Book Read Free

India After Gandhi Revised and Updated Edition

Page 3

by Ramachandra Guha


  The press nowadays – broadsheet and tabloid, pink and white, Indian and Western – is chock full of stories of India’s economic success, this reckoned to be so much at odds with its past history of poverty and deprivation. However, the real success story of modern India lies not in the domain of economics but in that of politics. The saluting of India’s ‘software boom’ might be premature. We do not yet know whether this will lead to a more general prosperity among the masses. But that India is still a single nation after sixty testing years of independence, and that it is still largely democratic – these are facts that should compel our deeper attention. A recent statistical analysis of the relationship between democracy and development in 135 countries found that ‘the odds against democracy in India were extremely high’. Given its low levels of income and literacy, and its high levels of social conflict, India was ‘predicted as [a] dictatorship during the entire period’ of the study (1950–90). Since, in fact, it was a democracy practically the entire period studied, there was only one way to characterize India, namely as ‘a major outlier’.11

  To explain this anomaly, this paradox, one needs perhaps to abandon the methods of statistical social science – in which India will always be the exception to the rule – in favour of the more primitive techniques of the narrative historian. The forces that divide India are many. This book pays due attention to them. But there are also forces that have kept India together, that have helped transcend or contain the cleavages of class and culture, that – so far, at least – have nullified those many predictions that India would not stay united and not stay democratic. These moderating influences are far less visible; it is one aim of this book to make them more so. I think it premature now to identify them; they will become clearer as the narrative proceeds. Suffice it to say that they have included individuals as well as institutions.

  V

  ‘[The] period of Indian history since 1947’, writes the political theorist Sunil Khilnani, ‘might be seen as the adventure of a political idea: democracy.’ Viewed thus, independent India appears as the ‘third moment in the great democratic experiment launched at the end of the eighteenth century by the American and French revolutions’. Each of these experiments ‘released immense energies; each raised towering expectations; and each has suffered tragic disappointments’. While the Indian experiment is the youngest, says Khilnani, ‘its outcome may well turn out to be the most significant of them all, partly because of its sheer human scale, and partly because of its location, a substantial bridgehead of effervescent liberty on the Asian continent’.12

  As an Indian, I would like to think that democracy in India will turn out to be ‘more significant’ than comparable experiments in the West. As a historian, I know only that it is much less studied. There are hundreds, perhaps thousands, of books on the French and American revolutions: biographies of their leaders famous and obscure, studies of the social background of those who participated in them, assessments of their deepening or degradation in the decades and centuries that followed. By contrast, the works by historians on any aspect of Indian democracy can be counted on the fingers of one hand – or, if one is more open-minded, two.

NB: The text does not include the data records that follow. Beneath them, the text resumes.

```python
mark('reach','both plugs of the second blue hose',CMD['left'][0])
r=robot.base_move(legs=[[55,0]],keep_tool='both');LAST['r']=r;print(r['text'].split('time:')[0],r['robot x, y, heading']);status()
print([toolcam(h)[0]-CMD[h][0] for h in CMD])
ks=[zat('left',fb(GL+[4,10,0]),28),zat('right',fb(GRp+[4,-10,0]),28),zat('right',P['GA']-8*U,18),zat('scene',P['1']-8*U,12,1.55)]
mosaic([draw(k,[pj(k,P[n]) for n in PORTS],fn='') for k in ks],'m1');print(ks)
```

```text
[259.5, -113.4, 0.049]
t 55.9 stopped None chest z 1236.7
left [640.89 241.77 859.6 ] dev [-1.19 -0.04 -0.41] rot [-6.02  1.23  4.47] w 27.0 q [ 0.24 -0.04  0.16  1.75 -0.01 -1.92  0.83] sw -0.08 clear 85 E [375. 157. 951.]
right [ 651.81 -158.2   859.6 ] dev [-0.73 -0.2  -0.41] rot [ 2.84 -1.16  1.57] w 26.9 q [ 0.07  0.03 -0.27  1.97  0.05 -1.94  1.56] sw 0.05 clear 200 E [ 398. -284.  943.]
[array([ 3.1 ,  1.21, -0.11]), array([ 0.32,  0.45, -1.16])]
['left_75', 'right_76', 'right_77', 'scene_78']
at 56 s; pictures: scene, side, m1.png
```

  The educationist Krishna Kumar writes that ‘for Indian children history itself comes to an end with Partition and Independence. As a constituent of social studies, and later on as a subject in its own right, history runs right out of content in 1947 . . . All that has happened during the last 55 years may filter through the measly civics syllabus, popular cinema and television; history as formally constituted knowledge of the past does not cover it.’13

  If, for Indian children, history comes to an end with Independence and Partition, this is because Indian adults have mandated it that way. In the academy, the discipline of history deals with the past, while the disciplines of political science and sociology deal with the present. This is a conventional and in many ways logical division. The difficulty is that in the Indian academy the past is defined as a single, immovable date: 15 August 1947. Thus, when the clock struck midnight and India became independent, history ended, and political science and sociology began.

  In the decades since 1947, the present has moved on. Political scientists studied the first general election of 1952, and then the next one held five years later. Social anthropologists wrote accounts of Indian villages in the 1950s, and then some more in the 1960s. The past, however, has stayed fixed. By training and temperament, historians have restricted themselves to the period before Independence. A vast literature grew – and is still growing – on the social, cultural, political and economic consequences of British colonialism. An even more vast literature grew – and it too is still growing – on the forms, functions, causes and consequences of the opposition to colonial rule. Leading that opposition was the social reformer, spiritualist, prophet and political agitator Mohandas Karamchand Gandhi.

  Gandhi was, and remains, greatly admired by some and cordially detested by others. Much the same could be said of the monumental edifice he opposed, the British Raj. The British finally left India in August 1947; Gandhi was assassinated by a fellow Indian a bare five and a half months later. That the demise of the Raj was followed so quickly by the death of its most celebrated opponent has had a determining influence on the writing of history. One cannot say whether, if Gandhi had lived on much longer, historians would have shown greater interest in the history of free India. As it turned out, by custom and convention Indian history is seen as ‘ending’ on 15 August 1947 – although biographers of the Mahatma are allowed a six-month extension. Thus many fine, as well as controversial, books have been written on the last intense, conflict-filled years of British India. That great institution, the British Raj, and that great individual, Mahatma Gandhi, continue to be of absorbing interest to historians. But the history of independent India has remained a field mostly untilled. If history is ‘formally constituted knowledge of the past’, then for the period since 1947 this knowledge practically does not exist.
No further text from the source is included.